Zen and the Art of Managing the Muse in the Machine
“The machine doesn’t care about psychological problems like sacrificing a stronger piece. It looks at immediate returns. Smart algorithms and very fast hardware allow a machine to look quite deep, to actually see the consequences.” – Garry Kasparov, wrote this in the late 1990’s referring to his famous matches with IBM’s Deep Blue. Within just a few years, artificial intelligence (AI) had permeated almost every conceivable aspect of work and business life.
These developments will be unlike significant technological advances of the past – the coming future shock isn’t simply the shop floor assembly line replaced by a robot welder, or spray painter, sashaying its way across a production line on an air mat. This time many types of work, including technically-skilled managers and highly trained professionals, will begin to experience intelligent machinery.
Take for example, ‘time and motions’ analysis, the marshalling and deployment of resources – which is being rapidly replaced with AI allocating assets and scheduling teams, dynamically matching skills with tasks and resources. Shift up an evolutionary gear, and AI will soon be hypothesis testing to support innovation and strategic development.
Is the writing on the wall for human work and has the long heralded ‘age of leisure’ finally arrived? Will we all be donning our pin-neat Lacoste tracksuits while pursuing hobbies and sports all day long; or in the dystopian future will AI lead to mass unemployment?
It turns out to be rather more complex than that. The recent use of AI in the aerospace industry shows this complexity. Twenty years ago the received wisdom was that computational fluid dynamics (CFD) would replace wind tunnels and therefore the skilled teams which supported their operation. Today, CFD is setting the pace for the evolution of wind tunnels—not diminishing their role, and the skilled men and women operating these critical facilities still have worthwhile careers to pursue.
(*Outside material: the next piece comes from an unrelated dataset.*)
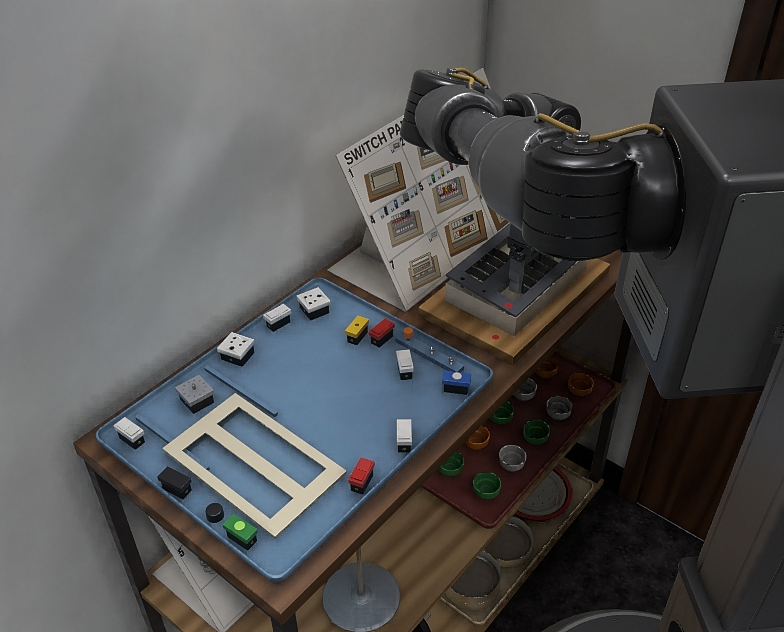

What is happening here is that advanced computer technology is being used to augment existing engineering – win-win for both man and machine. What is also clear is that rule-bound AI doesn’t cope all that well with the unexpected such as a systems failure emergency. At these crucial moments highly experienced professionals – well educated, well-trained humans – still need to step in when these events occur.
But there is no doubt that many of us worry about the impact of AI on our lives and particularly on our work. In a sense this is a haunting which originates from a techno geek’s view of the world. We look through the eyes of the wizards of ‘Silicons’ Valley, Glen and Fen who survey the future through their own lens of hard technological determinism. So what we are left with is the notion that somehow technology just develops and we humans have little impact on the velocity or speed of this development.
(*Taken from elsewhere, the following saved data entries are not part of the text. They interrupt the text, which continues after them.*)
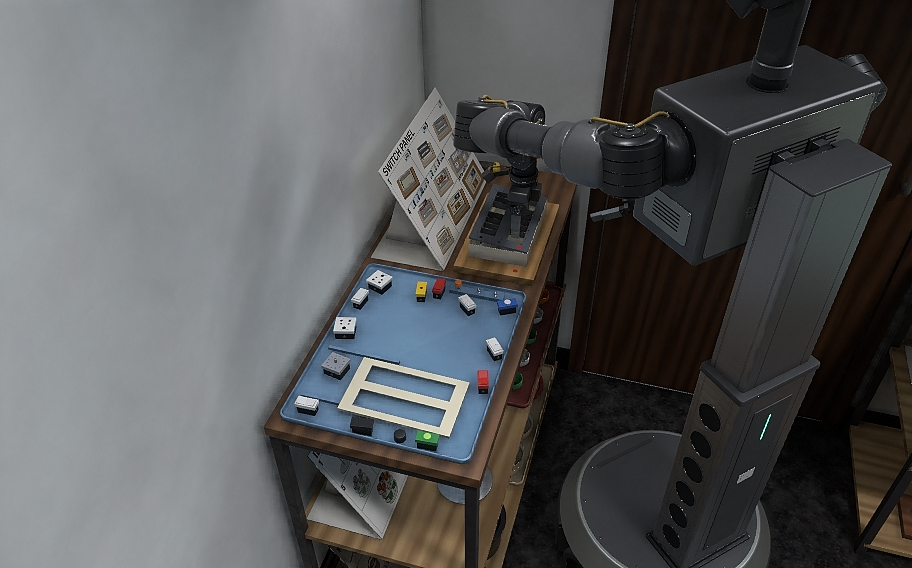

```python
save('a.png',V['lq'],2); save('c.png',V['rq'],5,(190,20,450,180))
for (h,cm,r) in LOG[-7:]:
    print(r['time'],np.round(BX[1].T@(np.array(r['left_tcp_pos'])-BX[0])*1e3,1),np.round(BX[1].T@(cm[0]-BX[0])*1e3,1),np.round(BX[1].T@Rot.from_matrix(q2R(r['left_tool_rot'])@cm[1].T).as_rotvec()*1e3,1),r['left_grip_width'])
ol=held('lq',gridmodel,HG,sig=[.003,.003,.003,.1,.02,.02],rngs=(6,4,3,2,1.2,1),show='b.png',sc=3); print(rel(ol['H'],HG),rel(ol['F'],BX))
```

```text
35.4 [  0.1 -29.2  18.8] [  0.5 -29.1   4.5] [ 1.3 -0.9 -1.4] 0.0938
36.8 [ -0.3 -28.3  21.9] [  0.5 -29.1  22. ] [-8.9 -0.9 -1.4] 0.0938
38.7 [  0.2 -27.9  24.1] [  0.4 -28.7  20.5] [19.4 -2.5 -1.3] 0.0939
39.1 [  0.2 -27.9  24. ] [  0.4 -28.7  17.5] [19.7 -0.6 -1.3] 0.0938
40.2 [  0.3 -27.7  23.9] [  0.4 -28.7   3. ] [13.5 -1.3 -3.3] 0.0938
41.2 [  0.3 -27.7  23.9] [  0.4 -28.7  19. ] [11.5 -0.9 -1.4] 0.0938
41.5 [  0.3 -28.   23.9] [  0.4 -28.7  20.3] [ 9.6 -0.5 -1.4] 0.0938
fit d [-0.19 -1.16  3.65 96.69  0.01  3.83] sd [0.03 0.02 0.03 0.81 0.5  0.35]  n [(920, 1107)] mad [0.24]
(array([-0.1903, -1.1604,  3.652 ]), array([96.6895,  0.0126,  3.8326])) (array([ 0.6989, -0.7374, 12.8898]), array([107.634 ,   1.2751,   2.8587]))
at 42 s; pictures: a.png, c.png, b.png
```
I believe there are fundamental problems with this dystopian view.
It is essentially myopic – this single lens perspective leaves a great deal of the real story untold. By contrast, five hundred years ago Thomas More wrote Utopia in which he described an imagined island community. He described their practices of engagement and marriage, their celebrations of life and death, and their laws and ways of living. His was a much richer and interesting view of the future.
It is also essentially masculine – it leaves women and the lives of women out of the narrative. Well not quite – would the technology films Ex Machina or Her work if the robot or operating system was a man? But in the main, this obsession with a future driven by pervasive and frequently rogue AI, casts women in a certain blow-dried and supplicant role.
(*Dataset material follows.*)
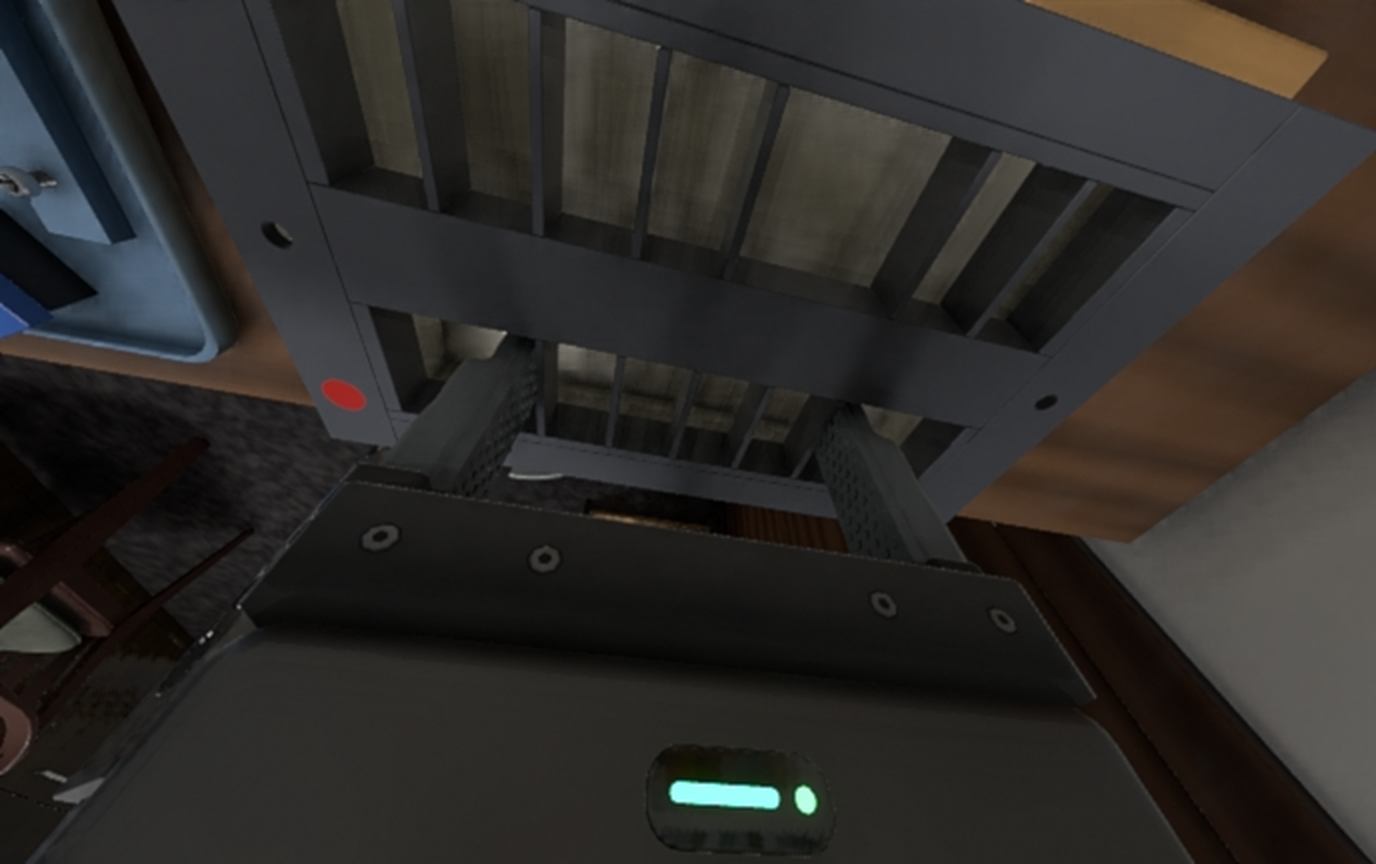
And it is profoundly ambivalent about time. And here is the paradox: most machines are there to provide us with the gift of time – and yet these very technologies rob us of our gift of time. Is the future really 300 emails a day, and is the only way out of this a cleverer machine?
The result of this dystopian view is that it removes or negates human resolve. Rather than imagining we humans are the central players in this vision of the future, we are instead assigned a walk on part unable to make our needs and hopes and aspirations felt. We see ourselves as hostages to the machines and so we focus on what we have lost (jobs, peace of mind) rather than what we could gain in the future.
It also reduces the big questions. As we try to frame the future and prepare for it, it seems to me that Thomas More was right – the big questions are about how we want to live with each other, what our communities could look like, what it is we value, how we might think about what we want to tell our children. Surely our questions about the future should centre as much on this as on technology?
In a world where technology has reduced some of our more onerous tasks (imagine life without a washing machine) our conversations should be about what makes us more human – how the future could be more about creativity, innovation, intuition.
Perhaps now, in the decade of the anniversary of More’s Utopia, it is time to re-imagine our future in its totality, embracing families and communities, work and rituals?